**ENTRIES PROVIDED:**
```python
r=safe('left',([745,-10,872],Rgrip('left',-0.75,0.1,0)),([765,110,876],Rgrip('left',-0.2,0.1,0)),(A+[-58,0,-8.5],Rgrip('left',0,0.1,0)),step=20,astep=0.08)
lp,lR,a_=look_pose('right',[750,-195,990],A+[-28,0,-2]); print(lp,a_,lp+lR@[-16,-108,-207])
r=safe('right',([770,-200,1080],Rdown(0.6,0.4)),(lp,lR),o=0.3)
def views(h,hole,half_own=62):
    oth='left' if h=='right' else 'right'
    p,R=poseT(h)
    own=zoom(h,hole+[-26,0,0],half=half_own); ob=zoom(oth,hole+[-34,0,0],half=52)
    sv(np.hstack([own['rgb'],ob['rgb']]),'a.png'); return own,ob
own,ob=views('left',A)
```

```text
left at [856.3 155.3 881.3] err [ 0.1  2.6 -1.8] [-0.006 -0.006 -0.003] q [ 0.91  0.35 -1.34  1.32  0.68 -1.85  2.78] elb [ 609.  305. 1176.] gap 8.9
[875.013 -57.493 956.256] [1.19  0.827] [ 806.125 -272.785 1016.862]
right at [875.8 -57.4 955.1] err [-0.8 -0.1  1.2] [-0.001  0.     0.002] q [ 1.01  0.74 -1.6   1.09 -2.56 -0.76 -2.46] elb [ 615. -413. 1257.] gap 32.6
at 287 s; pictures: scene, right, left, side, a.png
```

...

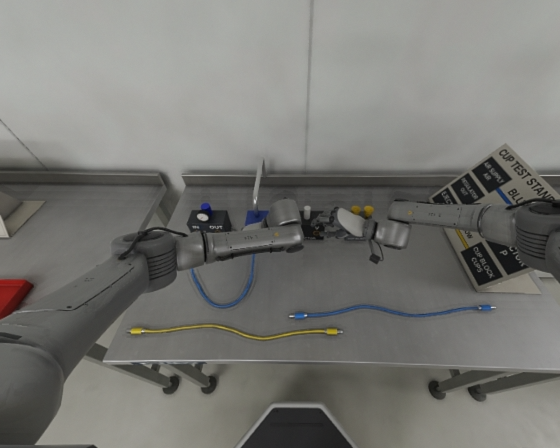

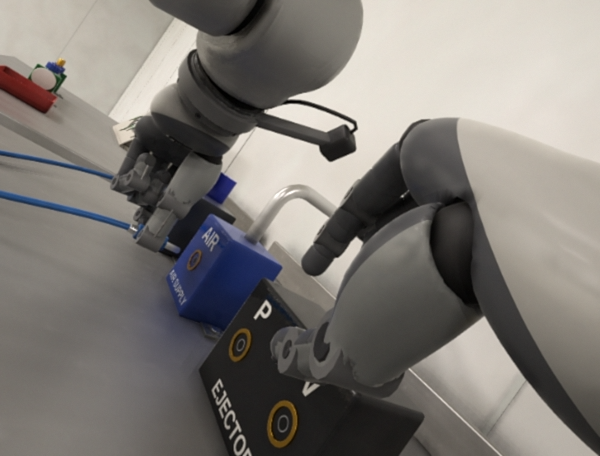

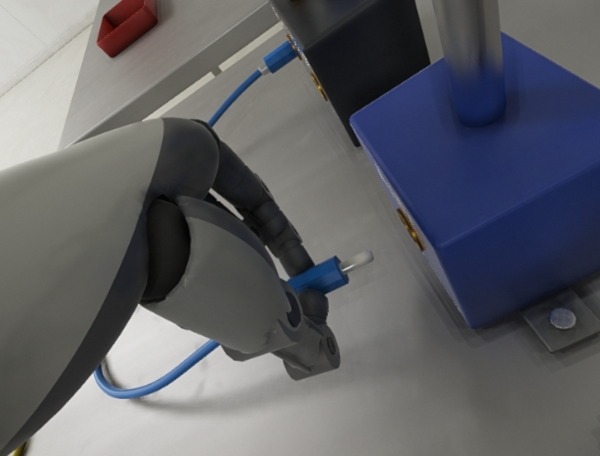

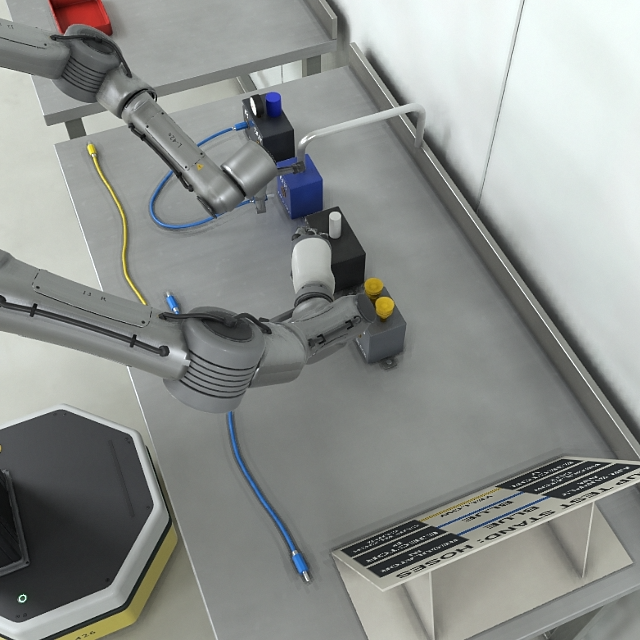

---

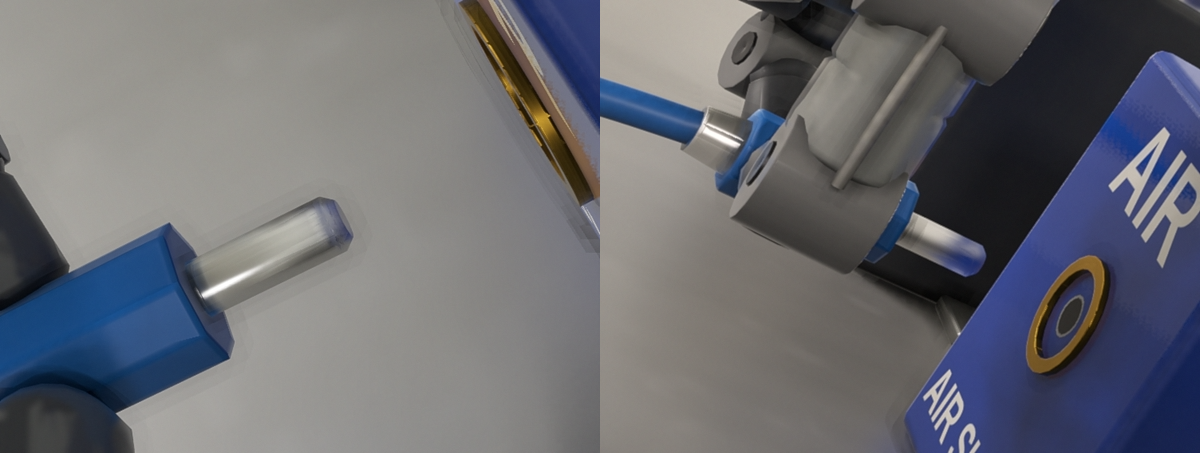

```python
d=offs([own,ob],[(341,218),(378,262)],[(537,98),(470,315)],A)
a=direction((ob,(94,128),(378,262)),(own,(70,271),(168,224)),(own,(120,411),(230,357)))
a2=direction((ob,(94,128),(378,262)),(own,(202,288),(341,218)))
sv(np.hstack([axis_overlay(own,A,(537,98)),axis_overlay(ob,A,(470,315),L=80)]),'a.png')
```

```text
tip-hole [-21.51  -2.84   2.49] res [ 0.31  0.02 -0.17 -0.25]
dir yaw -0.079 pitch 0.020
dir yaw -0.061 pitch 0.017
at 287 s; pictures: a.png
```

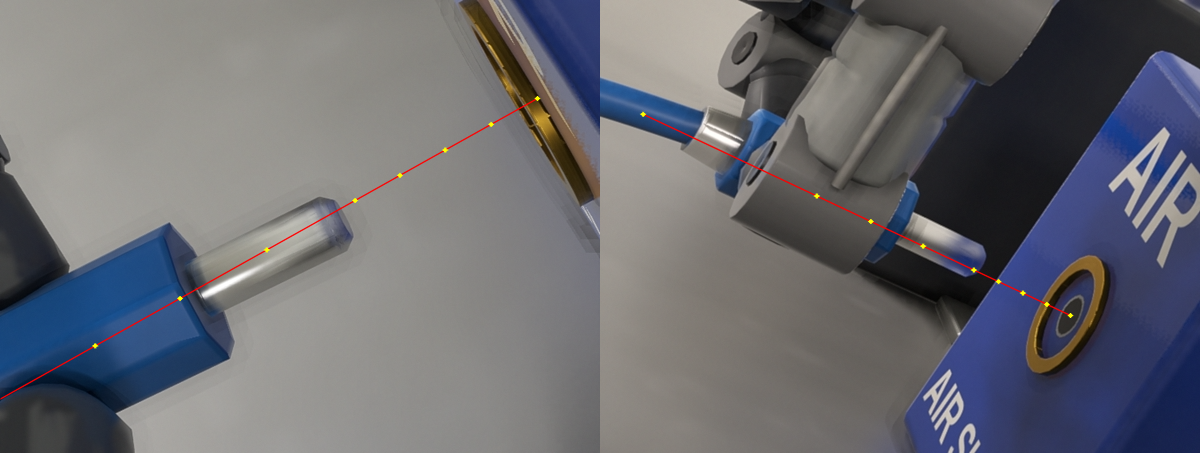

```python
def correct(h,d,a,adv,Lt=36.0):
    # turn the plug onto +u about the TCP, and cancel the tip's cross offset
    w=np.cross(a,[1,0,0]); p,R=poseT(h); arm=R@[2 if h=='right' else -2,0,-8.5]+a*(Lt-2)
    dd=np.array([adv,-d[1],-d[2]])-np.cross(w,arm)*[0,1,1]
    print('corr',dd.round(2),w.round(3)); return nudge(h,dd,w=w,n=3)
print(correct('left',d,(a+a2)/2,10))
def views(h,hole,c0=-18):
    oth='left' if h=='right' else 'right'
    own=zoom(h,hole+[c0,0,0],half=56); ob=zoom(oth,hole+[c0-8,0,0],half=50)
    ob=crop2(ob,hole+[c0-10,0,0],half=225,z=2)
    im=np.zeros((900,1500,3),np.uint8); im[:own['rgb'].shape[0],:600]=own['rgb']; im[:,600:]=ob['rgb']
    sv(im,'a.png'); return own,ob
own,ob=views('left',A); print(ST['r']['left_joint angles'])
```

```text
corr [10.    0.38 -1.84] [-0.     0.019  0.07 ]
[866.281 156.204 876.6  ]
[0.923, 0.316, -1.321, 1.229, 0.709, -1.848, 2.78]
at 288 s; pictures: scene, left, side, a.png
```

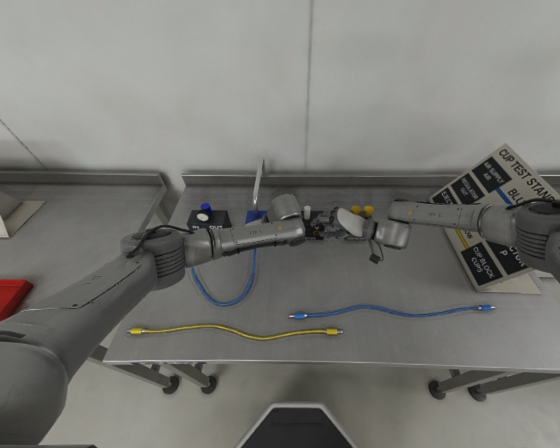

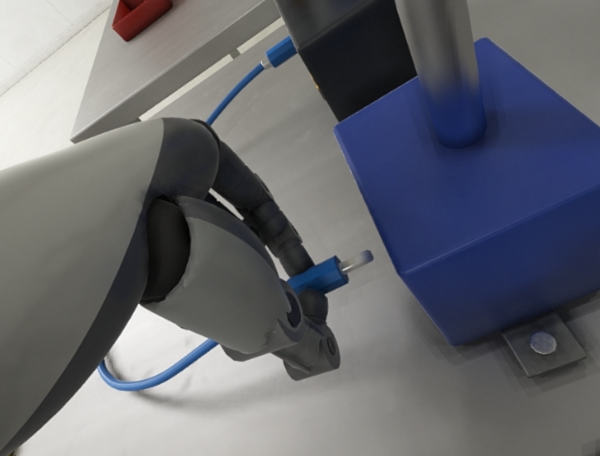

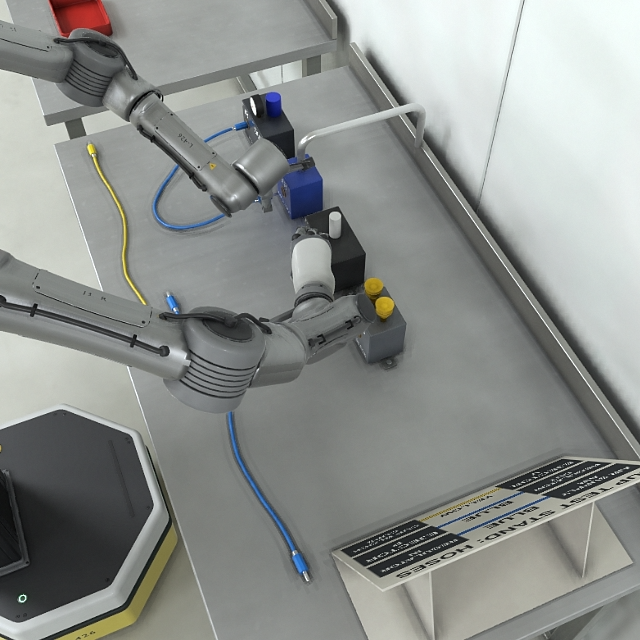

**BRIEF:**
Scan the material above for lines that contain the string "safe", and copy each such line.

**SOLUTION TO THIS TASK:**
r=safe('left',([745,-10,872],Rgrip('left',-0.75,0.1,0)),([765,110,876],Rgrip('left',-0.2,0.1,0)),(A+[-58,0,-8.5],Rgrip('left',0,0.1,0)),step=20,astep=0.08)
r=safe('right',([770,-200,1080],Rdown(0.6,0.4)),(lp,lR),o=0.3)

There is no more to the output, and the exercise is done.